On the dusty planes of Nepal under the shadow of Mount Everest small communities of farmers struggle to survive off the land. They live precarious lives with basic living conditions, little education, and minimal healthcare. In addition to these hardships, an illness of biblical shame stalks the weak and vulnerable. This is leprosy, a disease that remains a huge global health issue.
The bacillus, Mycobacterium leprae, causes leprosy. It multiplies slowly in the human host, often resulting in a prolonged incubation period of five years or more. The chronic granulating infection affects the skin, peripheral nerves and eyes.

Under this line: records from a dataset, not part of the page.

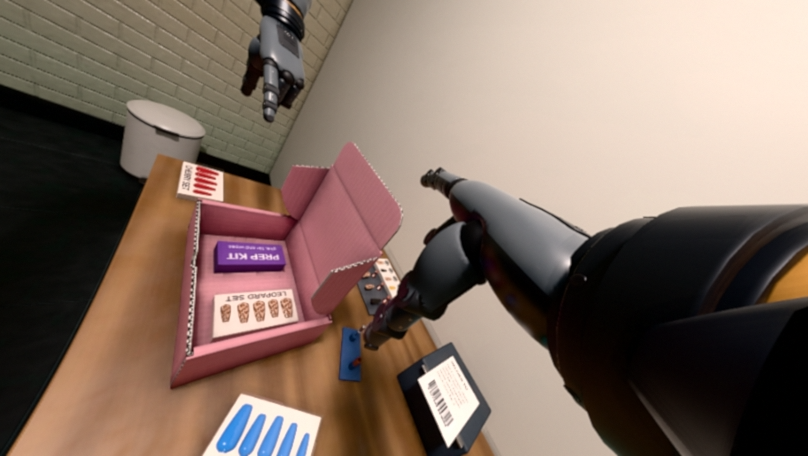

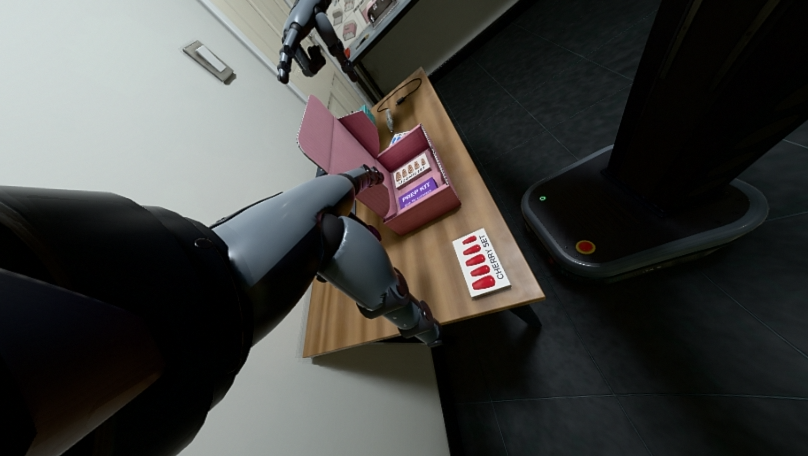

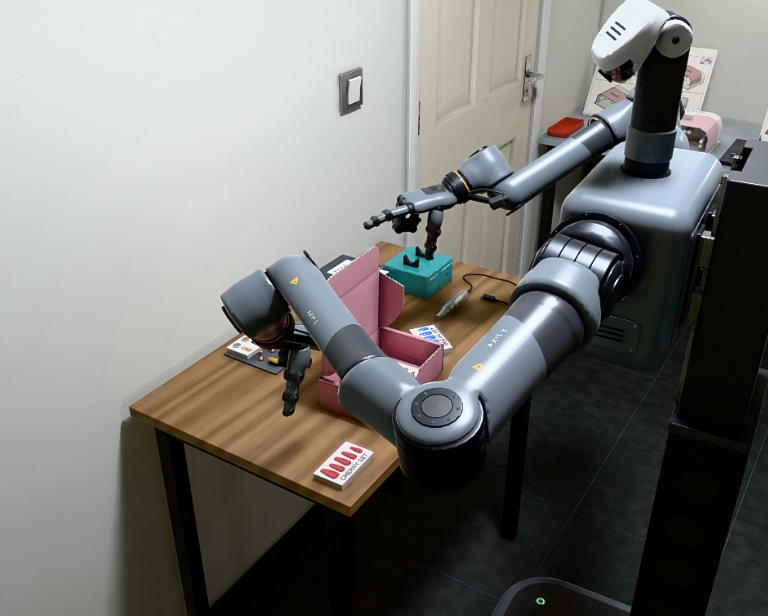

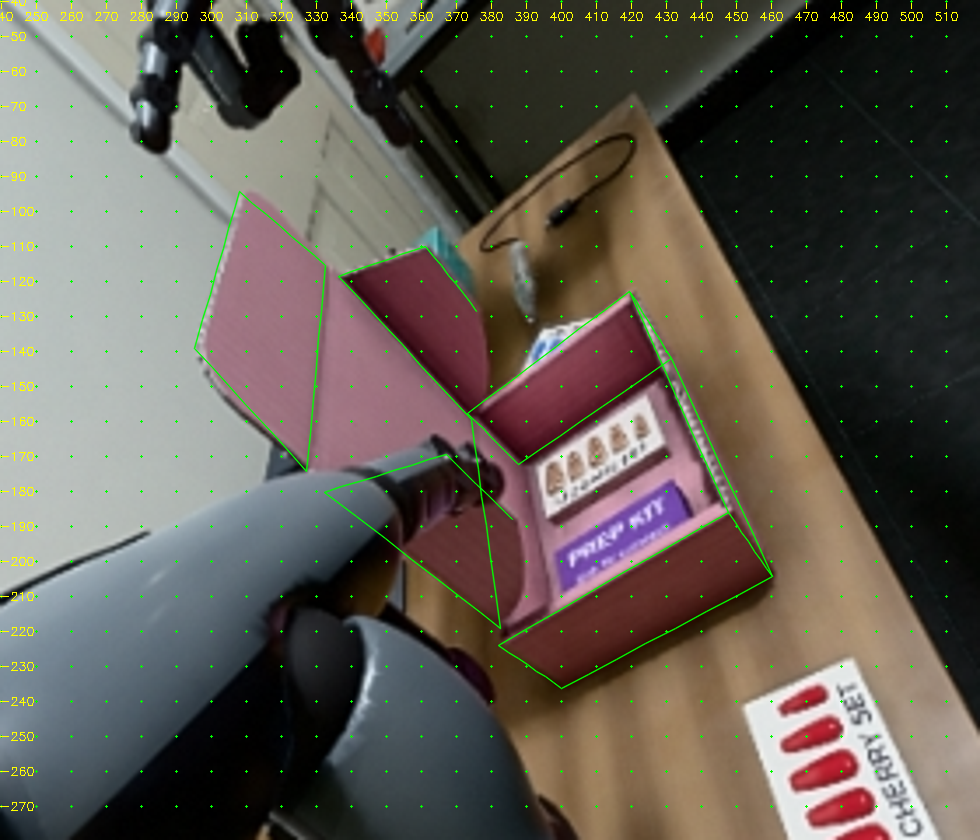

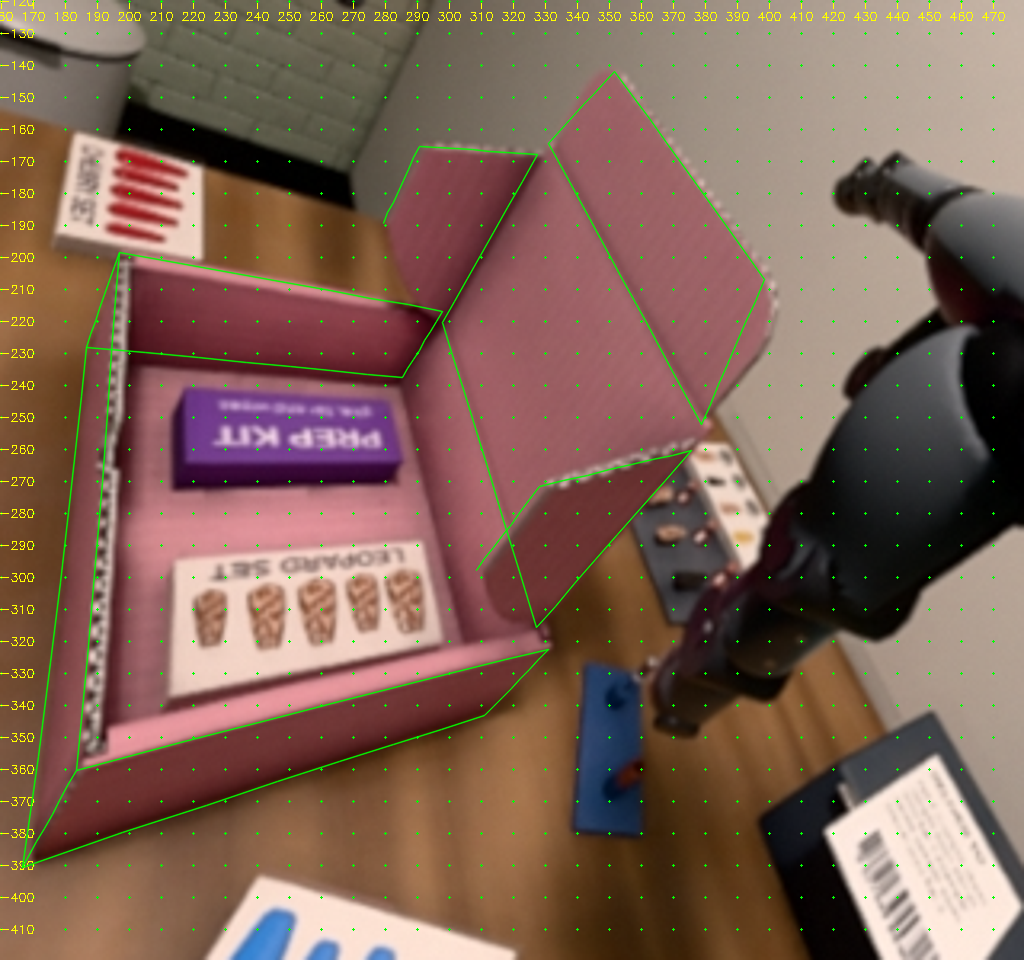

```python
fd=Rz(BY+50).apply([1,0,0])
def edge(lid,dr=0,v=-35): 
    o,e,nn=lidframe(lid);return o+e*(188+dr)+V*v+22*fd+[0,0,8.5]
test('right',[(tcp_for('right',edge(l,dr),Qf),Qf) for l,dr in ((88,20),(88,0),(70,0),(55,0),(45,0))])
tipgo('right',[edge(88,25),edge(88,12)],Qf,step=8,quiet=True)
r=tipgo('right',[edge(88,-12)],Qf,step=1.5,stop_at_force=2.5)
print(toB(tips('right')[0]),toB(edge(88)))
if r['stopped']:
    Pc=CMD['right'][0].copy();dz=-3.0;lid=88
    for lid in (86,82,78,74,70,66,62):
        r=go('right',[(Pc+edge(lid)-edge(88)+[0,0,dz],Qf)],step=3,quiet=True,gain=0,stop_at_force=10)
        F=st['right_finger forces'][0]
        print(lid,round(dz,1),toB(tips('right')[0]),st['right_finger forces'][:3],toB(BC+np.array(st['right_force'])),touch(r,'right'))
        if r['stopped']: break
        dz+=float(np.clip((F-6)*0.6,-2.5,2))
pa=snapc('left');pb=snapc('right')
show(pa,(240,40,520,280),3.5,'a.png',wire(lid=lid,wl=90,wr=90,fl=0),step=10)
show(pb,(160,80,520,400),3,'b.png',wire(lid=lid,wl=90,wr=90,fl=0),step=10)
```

Unlike polio, it causes both muscle paralysis and sensory loss. The combination of paralysis and insensate limbs means that recurrent trauma and infection lead to ulceration and erosion of hands and feet. Loss of sensation and paralysis of eyelids causes blindness. De-pigmented skin patches, deformed limbs and a collapsed nose and coarsened features leave onlookers in no doubt about the diagnosis.

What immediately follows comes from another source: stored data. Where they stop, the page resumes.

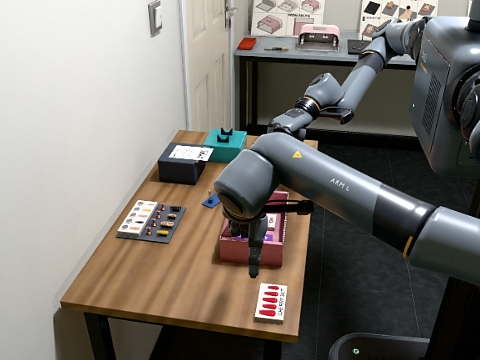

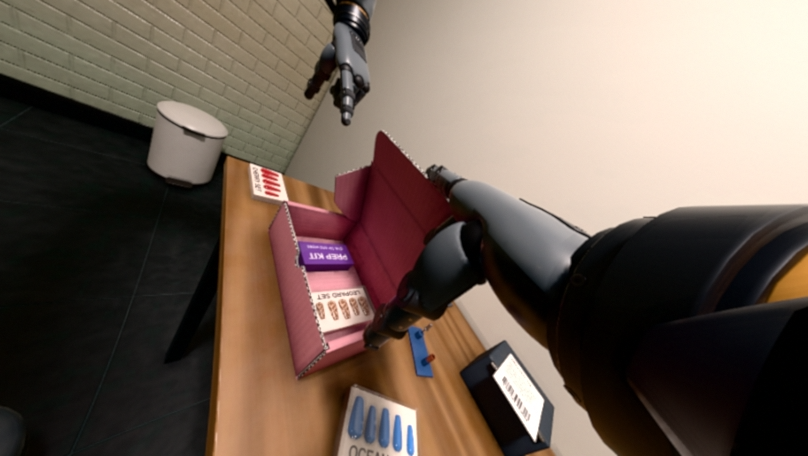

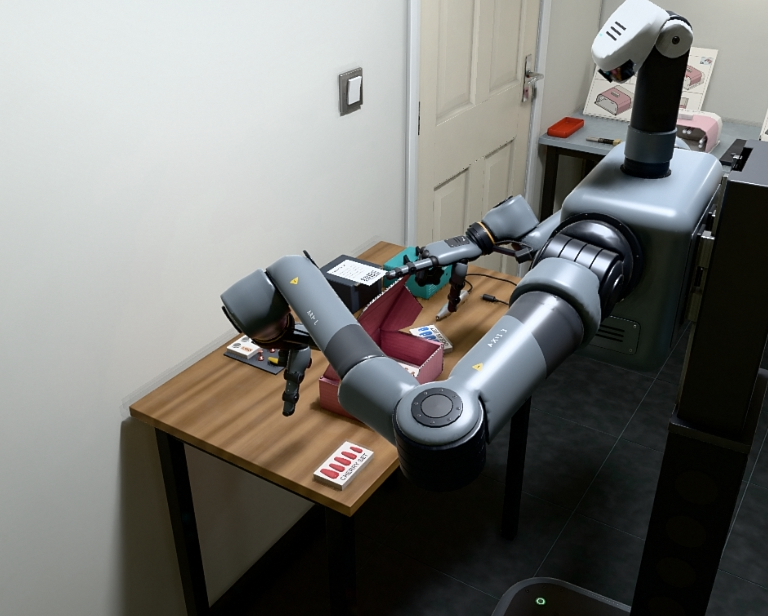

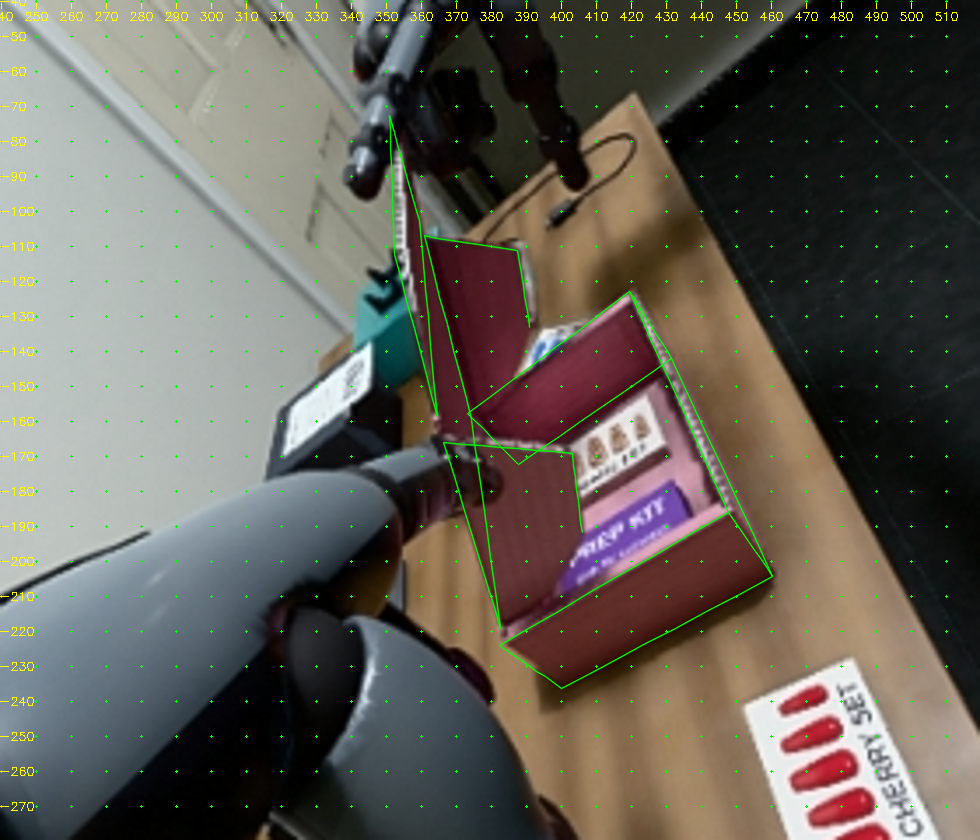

Along with their functional consequences, these stigmata of disease cause considerable distress and prejudice. Families can go to great lengths to hide afflicted relatives from public view.
Leprosy is easily treatable
The treatment for leprosy has been freely available from the WHO for many years. Multidrug therapy renders a patient no longer infective within a month and continues for 6 to 12 months for full treatment. However, established sensory loss and paralysis cannot be reversed.
It is for these problems that physical therapy and surgery can help to restore form and function. For example, this might enable a farmer with a paralyzed hand to return to work or correct a child’s claw hand so that she can feed herself and marry in the future.